Before the 1940s, ordinary gasoline and other naphtas were used for oilseed extraction but odorous impurities gave the meal and oil a petrolike smell generating customer complaints. Hexane was developed from the same petroleum feedstock as a solvent free for imputiries, and therefore odor-free, offering better stability and extraction efficiency, though its price remains linked to gasoline markets. At that time, no toxicological studies were required to change the type of solvent used, before placing products on the market and ultimately on consumers’ plates.
Hexane extraction surpasses Expellers and screw presses as the most popular way of obtaining oil from soybeans in the USA.
The United States Food and Drug Administration (FDA, 1977) banned the use of trichloroethylene in food products because of its toxicity. Its use in cosmetic and drug products was also discontinued (Mertens, 1993).
Challenged by the German Federal Office for Occupational Safety and Health (BAUA) on behalf of ECHA (The European Chemical Agency) on the safety of these applications, the n-hexane european suppliers decided to stop consumer applications of their product rather than provide further safety information or studies
In 2023, the United States United States Environmental Protection Agency (EPA) determined that trichloroethylene presents a risk of injury to human health in various uses, including during manufacturing, processing, mixing, recycling, vapor degreasing, as a lubricant, adhesive, sealant, cleaning product, and spray. The EPA proposed to ban the manufacture (including import), processing, and distribution in commerce of TCE for all uses except R&D.
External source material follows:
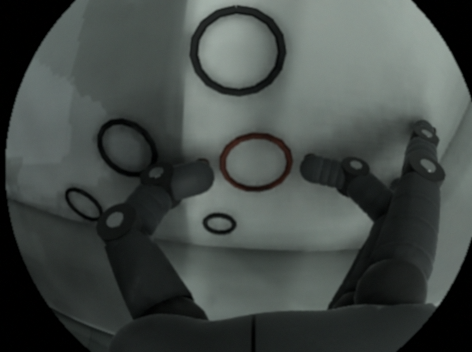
Note that despite numerous studies showing how toxic trichloroethylene is, it took almost 40 years before this practice was discontinued.
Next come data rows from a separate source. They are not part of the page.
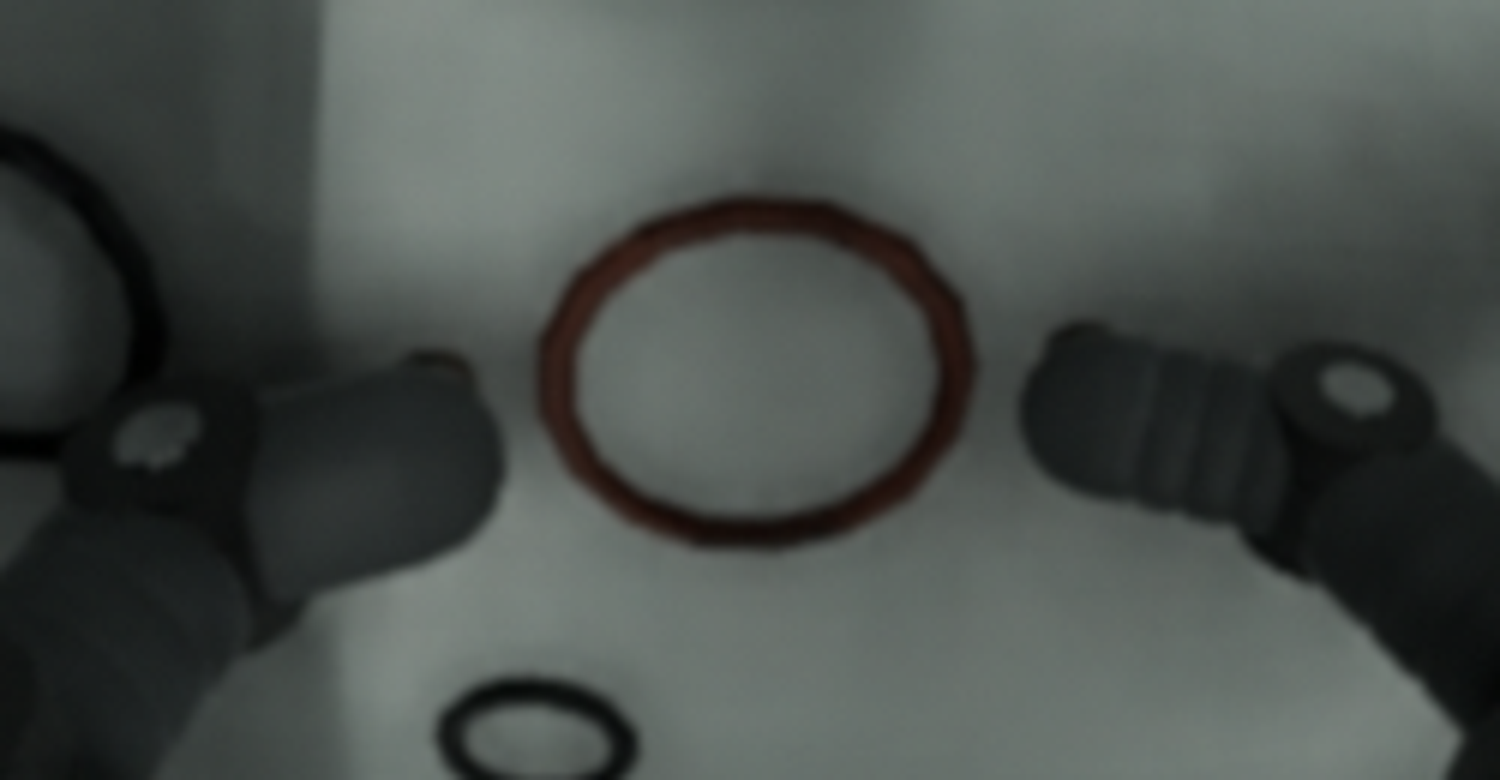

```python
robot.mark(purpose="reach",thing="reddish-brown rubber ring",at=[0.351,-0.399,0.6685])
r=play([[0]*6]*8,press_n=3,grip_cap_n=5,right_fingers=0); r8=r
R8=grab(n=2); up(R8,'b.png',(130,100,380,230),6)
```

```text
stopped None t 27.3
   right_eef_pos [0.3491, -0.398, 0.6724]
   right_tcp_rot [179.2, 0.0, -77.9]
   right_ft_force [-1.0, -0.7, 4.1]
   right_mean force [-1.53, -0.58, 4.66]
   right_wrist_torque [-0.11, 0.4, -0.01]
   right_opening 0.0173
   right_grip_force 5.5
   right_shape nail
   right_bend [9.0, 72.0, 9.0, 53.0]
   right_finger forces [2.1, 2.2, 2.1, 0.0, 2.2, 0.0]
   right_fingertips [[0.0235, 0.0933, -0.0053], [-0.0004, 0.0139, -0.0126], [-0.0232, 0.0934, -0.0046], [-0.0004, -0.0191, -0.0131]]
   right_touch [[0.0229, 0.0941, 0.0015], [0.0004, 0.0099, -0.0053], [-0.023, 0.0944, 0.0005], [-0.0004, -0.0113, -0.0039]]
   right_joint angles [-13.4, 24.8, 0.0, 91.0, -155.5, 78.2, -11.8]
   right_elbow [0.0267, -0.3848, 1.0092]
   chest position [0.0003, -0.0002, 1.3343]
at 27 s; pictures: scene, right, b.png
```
Today, regulations will develop faster
It should also be noted that while it took regulartory authorities 40 years to finally ban trichloroethylene, due to the vastly improved information sharing via the internet and high speed data processing, regulators are expected to move much more rapidly to impose increasingly strict restrictions on the use of hexane as an extraction solvent.
After extensive toxicological, technical testing and a positive opinion by EFSA in 2022, 2-methyloxolane (2-MeOx), a plant-based solvent was added to the European list of approved food grade solvents.
On September 4, 2024 , the European Food Safety Authority concluded that there is a need for a re-evaluation of the safety of the use of technical hexane as an extraction solvent in the production of foodstuffs and food ingredients.
Among the 22,500 chemicals available on the European market, 250 are classified as SVHC (substances of very high concern). These are the most toxic and widespread compounds that Europe aims to ban as a priority. n-Hexane is expected to be added soon to the list already including benzene, lead, PFOA, PFOS, bisphenol A, bisphenol S, trichloroethylene, and cadmium.